I played Persona 5 Tactica on medium difficulty and found it challenging enough to encounter a handful of losses across the campaign, especially when aiming for additional victory conditions and completing some of the challenging side missions. While I haven’t had a chance to play Persona 5 Tactica on its hardest difficulty, it is safe to assume the additional difficulty modes will offer some players a genuine reason to utilise New Game + on a more challenging difficulty, as players can bring over the majority of unlocks, they may have acquired from their original completed save (aside from unlocked abilities).

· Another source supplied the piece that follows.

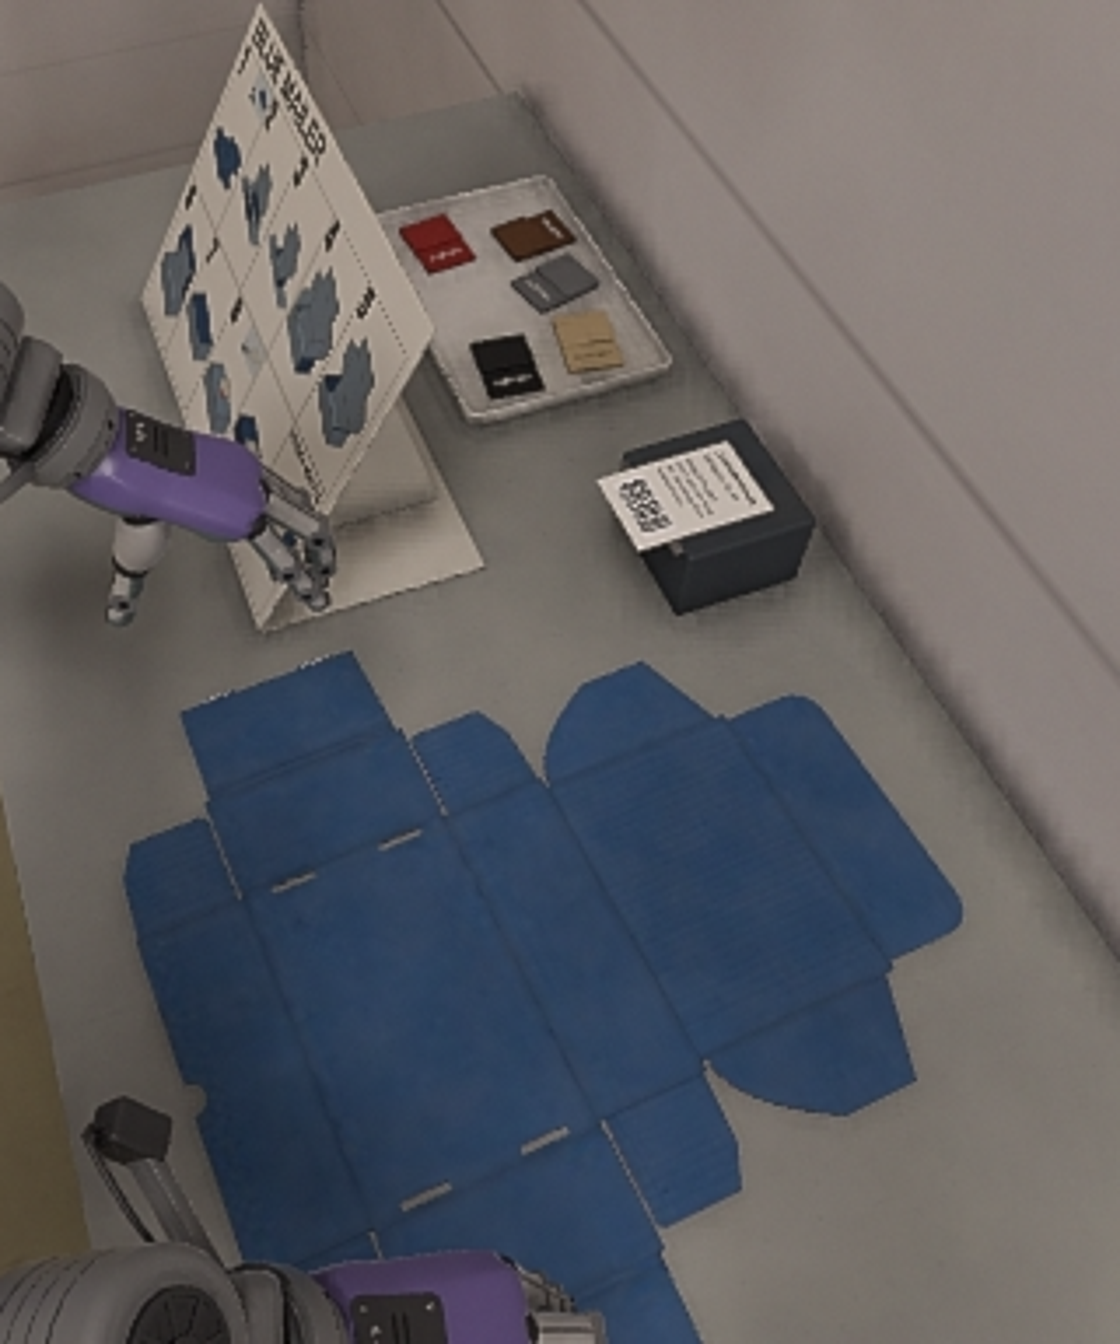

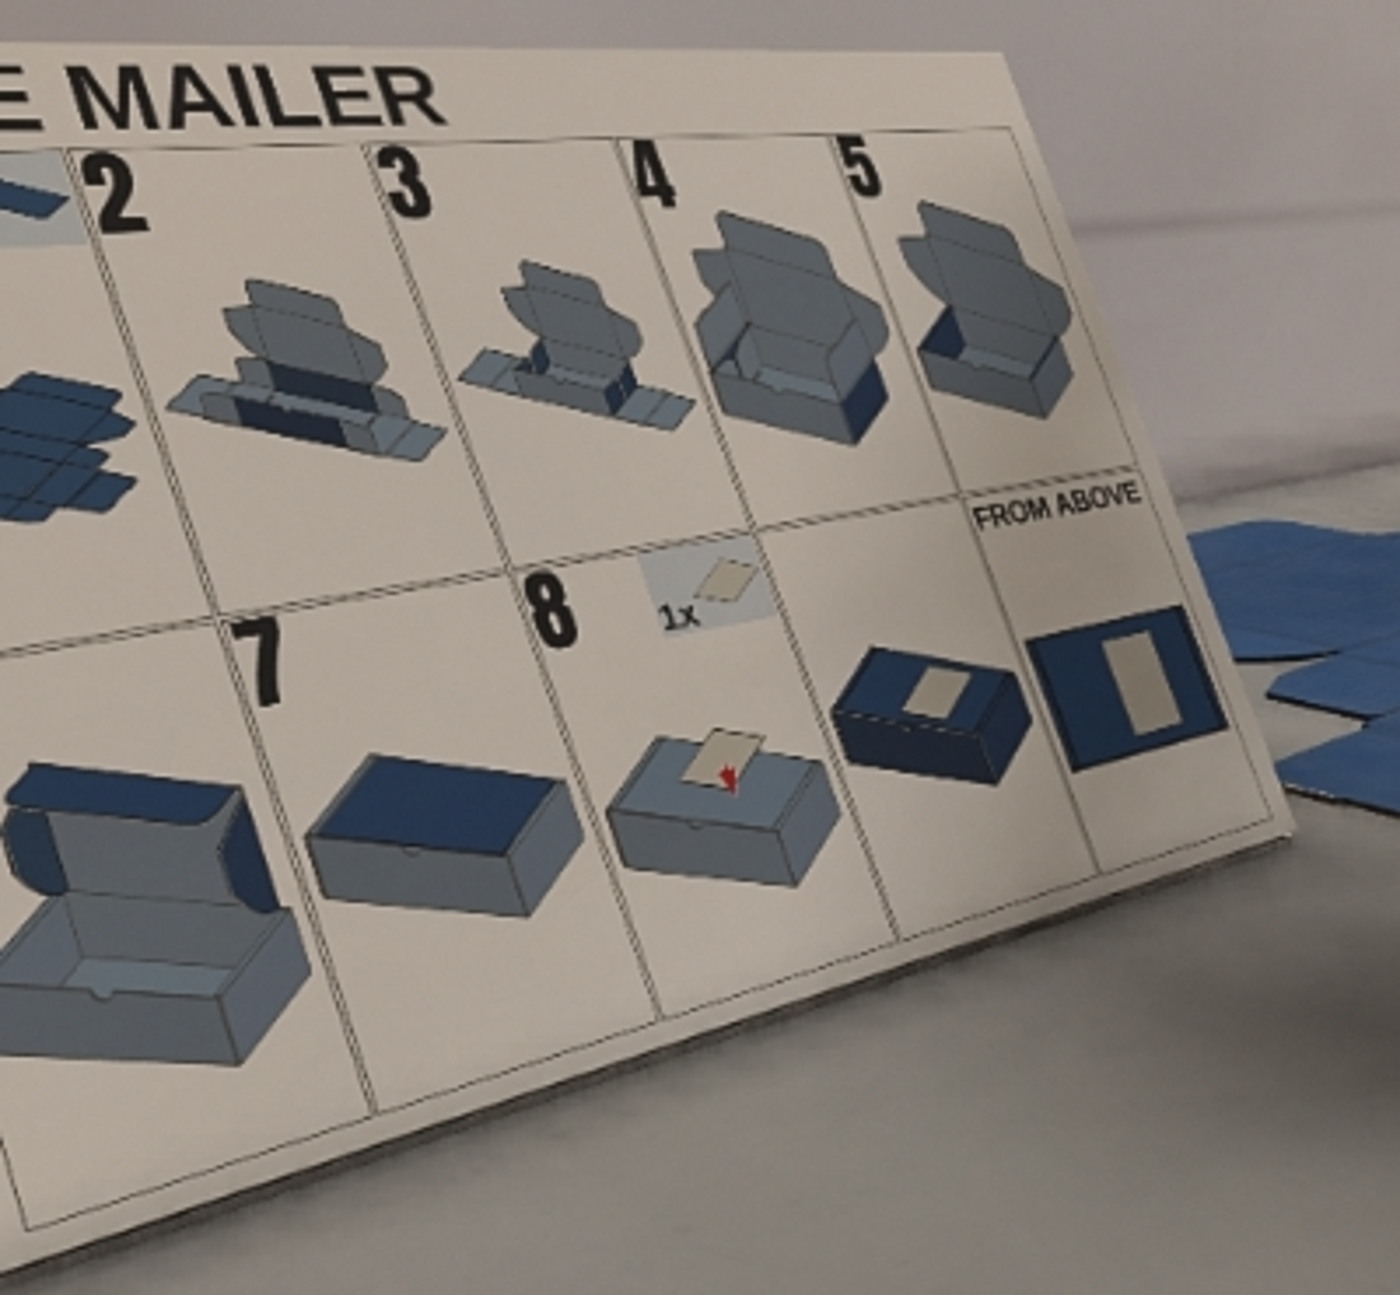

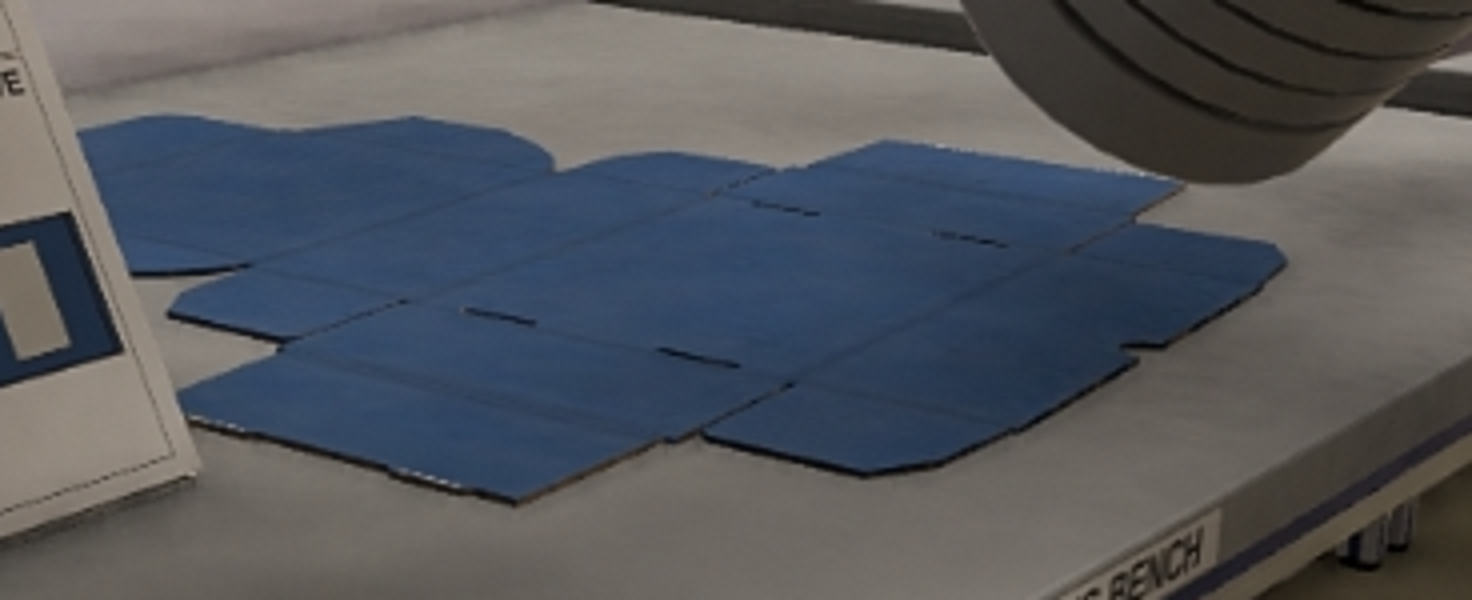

Persona fans will also be happy to know that Persona 5 Tactica has a brilliant soundtrack, but would Persona fans even expect anything else at this point? The Persona series is known for incredible music, and Tactica is no exception. There are some genuinely addictive background tracks during standard battles, with boss encounters and important moments heightened with both electrifying and emotional tunes. These tracks fit the aesthetic of the Persona series and the Persona 5 universe perfectly, so much so, even my partner would start dancing away at these tracks when they hit the speakers.
The discussions regarding the art style of Persona 5 Tactica before launch were truly divided, with some finding the new art style of their beloved characters charming, while others not so much. The art style of Persona 5 Tactica is chibi-esque, and while it has some visual similarities to the Persona Q sub-series, it provides what the Persona art team describes as ‘comic book-like deformities’. What does that mean? Essentially, characters have larger hands than normal. Is it noticeable? No, not really. But once you do notice it, I do think it looks unusual. Personally, I had no real issue this element of the Tactica art style, but if you had a problem with it leading up to launch, the full game won’t solve those issues for you.
I think Persona 5 Tactica can look quite gorgeous during cut scenes and dialogue exchanges, but gameplay stages do lack that charming visual appeal. Most levels themselves are quite visually bare-boned, especially when compared to the detailed visuals found in the Palaces from the main version of Persona 5. Enemies are also visually bland, and that same repetitive visual issue can also be applied to the ‘generic’ villagers found throughout the story. This means that despite not having an issue with the visual direction of Tactica, I am left feeling like the visual fidelity of the adventure is a mixed bag, which is especially noticeable during the moment-to-moment gameplay.
PERSONA 5 TACTICA REVIEW
Fans of The Phantom Thieves from Persona 5 will find a lot to love from this new adventure, and while it may not rival the sequel-worthy excellence of Persona 5 Strikers, it is an enjoyable experience for all comers. The tactical gameplay elements are challenging and interesting enough to provide tactical veterans with some difficult encounters, while it also provides an approachable and enjoyable offering for tactical newcomers. While the visuals can be a mixed bag, the music is downright brilliant and helped intensify battles and emotional moments. The narrative is fantastic, and Erina and Toshiro are equally memorable, but if you haven’t played the original Persona 5 adventure, go play that first before playing Persona 5 Tactica, and I guarantee you will appreciate this experience a lot more.
Fantastic narrative campaign and memorable new characters.
Entertaining tactical gameplay.
A visual mixed bag, with bland gameplay environments.
Uneven balance between gameplay and cut scenes.